Ela deixou Lou Xhien cair no chão e andou em direção ao jovem agonizando. Kurone sentiu como se algo o sufocasse, jamais teve aquele problema com a Análise, nem quando tentou analisar Lao Shi, alguém com poderes inumanos.
[Ela só pode ser uma deusa também, lembra, analisou você.]
A voz de Annie também saía com dificuldade, demonstrando que a deusa compartilhava daquela agonia.
Foi levantado pela mulher, mas não relutou, sabia que seria perigoso atacar sem conhecer o seu inimigo. Ela era alta, tinha aproximadamente dois metros e dez centímetros, talvez passasse um pouco disso. O cabelo cobrindo o olho esquerdo foi soprado para que ela pudesse encarar o jovem melhor e um brilho vermelho cativou o garoto.
A estranha fez força na mão, fazendo as unhas vermelhas ficarem cravadas no pescoço de Kurone. Ele só pôde balançar os pés, buscando o chão de pedra.

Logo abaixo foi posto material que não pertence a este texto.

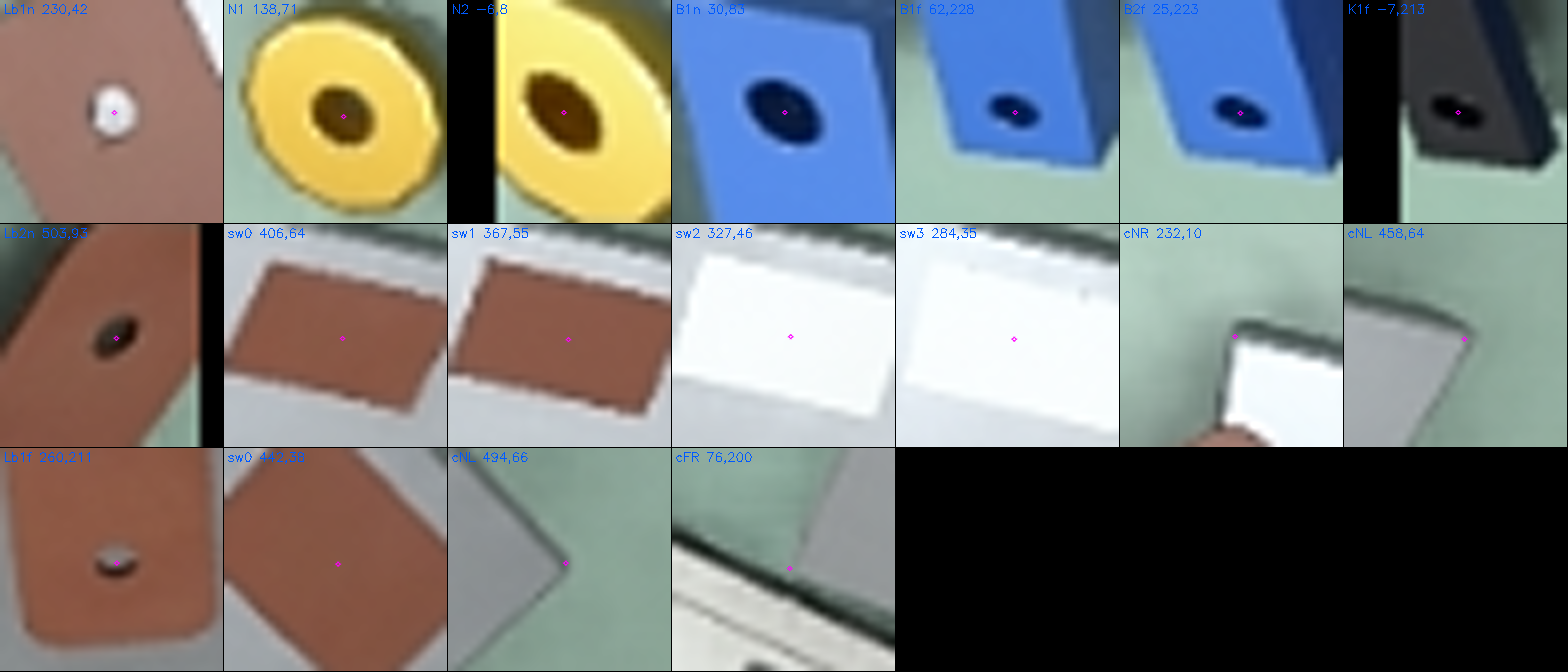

— Hmmm… — um sorriso sádico formou-se em seu rosto — como era mesmo o nome daquele garoto que servia ao Azrael? Ele era um Notável?... Você me lembra ele, ou estou fazendo engano, realmente é complicado ter perdido algumas memórias… Ah! Não lembro o nome mesmo, mas se não me engano ele era um… Vassalo da Morte? Azrael sempre gostou de dar títulos bonitos para seus brinquedos.